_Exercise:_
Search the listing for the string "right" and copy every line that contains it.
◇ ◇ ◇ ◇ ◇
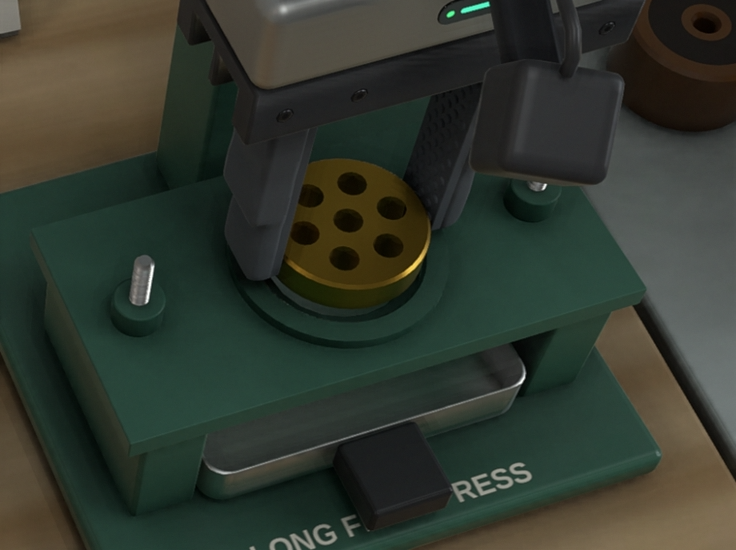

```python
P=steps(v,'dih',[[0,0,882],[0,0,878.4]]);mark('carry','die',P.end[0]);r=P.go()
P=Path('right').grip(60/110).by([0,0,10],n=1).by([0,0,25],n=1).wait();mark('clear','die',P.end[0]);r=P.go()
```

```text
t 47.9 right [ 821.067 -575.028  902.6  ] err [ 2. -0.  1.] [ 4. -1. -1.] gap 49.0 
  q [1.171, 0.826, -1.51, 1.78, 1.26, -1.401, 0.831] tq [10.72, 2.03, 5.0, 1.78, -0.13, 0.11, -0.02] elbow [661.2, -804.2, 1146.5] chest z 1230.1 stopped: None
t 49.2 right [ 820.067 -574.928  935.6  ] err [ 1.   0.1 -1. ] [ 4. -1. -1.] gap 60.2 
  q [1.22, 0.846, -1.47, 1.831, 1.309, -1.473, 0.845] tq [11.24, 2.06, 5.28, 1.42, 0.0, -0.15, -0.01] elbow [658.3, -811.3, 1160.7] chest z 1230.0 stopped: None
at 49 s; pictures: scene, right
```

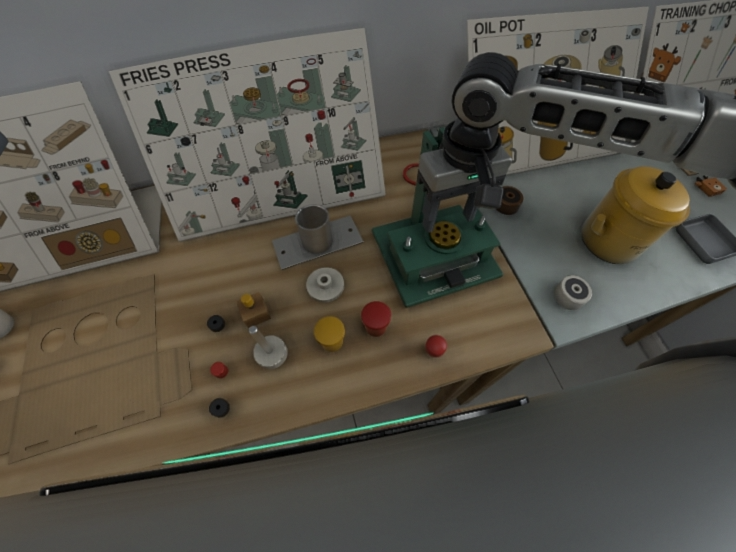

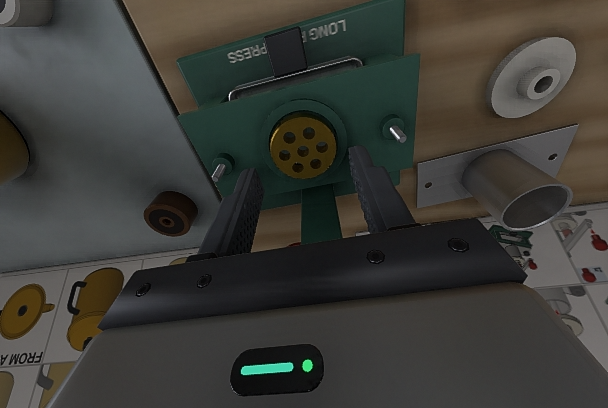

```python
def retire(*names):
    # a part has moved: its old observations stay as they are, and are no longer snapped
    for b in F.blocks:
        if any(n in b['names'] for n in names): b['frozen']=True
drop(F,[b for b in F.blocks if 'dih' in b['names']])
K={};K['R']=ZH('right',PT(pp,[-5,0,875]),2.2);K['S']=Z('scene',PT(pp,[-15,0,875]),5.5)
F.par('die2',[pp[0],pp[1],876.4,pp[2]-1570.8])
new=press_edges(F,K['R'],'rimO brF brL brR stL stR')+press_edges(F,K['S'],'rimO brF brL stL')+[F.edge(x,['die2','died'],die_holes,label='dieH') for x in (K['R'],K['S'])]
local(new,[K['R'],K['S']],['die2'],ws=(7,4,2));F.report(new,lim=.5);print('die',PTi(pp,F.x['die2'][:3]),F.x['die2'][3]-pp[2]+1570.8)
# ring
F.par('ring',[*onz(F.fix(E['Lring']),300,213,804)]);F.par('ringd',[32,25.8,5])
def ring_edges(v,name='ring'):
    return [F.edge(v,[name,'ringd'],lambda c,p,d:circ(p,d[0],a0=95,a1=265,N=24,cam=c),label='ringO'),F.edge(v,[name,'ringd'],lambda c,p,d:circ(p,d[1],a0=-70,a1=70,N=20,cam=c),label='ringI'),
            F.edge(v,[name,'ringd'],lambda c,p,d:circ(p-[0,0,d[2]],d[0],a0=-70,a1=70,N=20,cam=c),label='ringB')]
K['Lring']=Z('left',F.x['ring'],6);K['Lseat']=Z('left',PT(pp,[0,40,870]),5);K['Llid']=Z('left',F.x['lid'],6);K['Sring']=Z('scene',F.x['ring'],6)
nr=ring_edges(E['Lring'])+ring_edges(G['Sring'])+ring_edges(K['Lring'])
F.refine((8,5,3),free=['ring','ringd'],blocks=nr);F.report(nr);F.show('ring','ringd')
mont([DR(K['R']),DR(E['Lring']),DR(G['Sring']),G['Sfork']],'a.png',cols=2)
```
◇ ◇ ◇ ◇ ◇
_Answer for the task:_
P=Path('right').grip(60/110).by([0,0,10],n=1).by([0,0,25],n=1).wait();mark('clear','die',P.end[0]);r=P.go()
t 47.9 right [ 821.067 -575.028  902.6  ] err [ 2. -0.  1.] [ 4. -1. -1.] gap 49.0 
t 49.2 right [ 820.067 -574.928  935.6  ] err [ 1.   0.1 -1. ] [ 4. -1. -1.] gap 60.2 
at 49 s; pictures: scene, right
K={};K['R']=ZH('right',PT(pp,[-5,0,875]),2.2);K['S']=Z('scene',PT(pp,[-15,0,875]),5.5)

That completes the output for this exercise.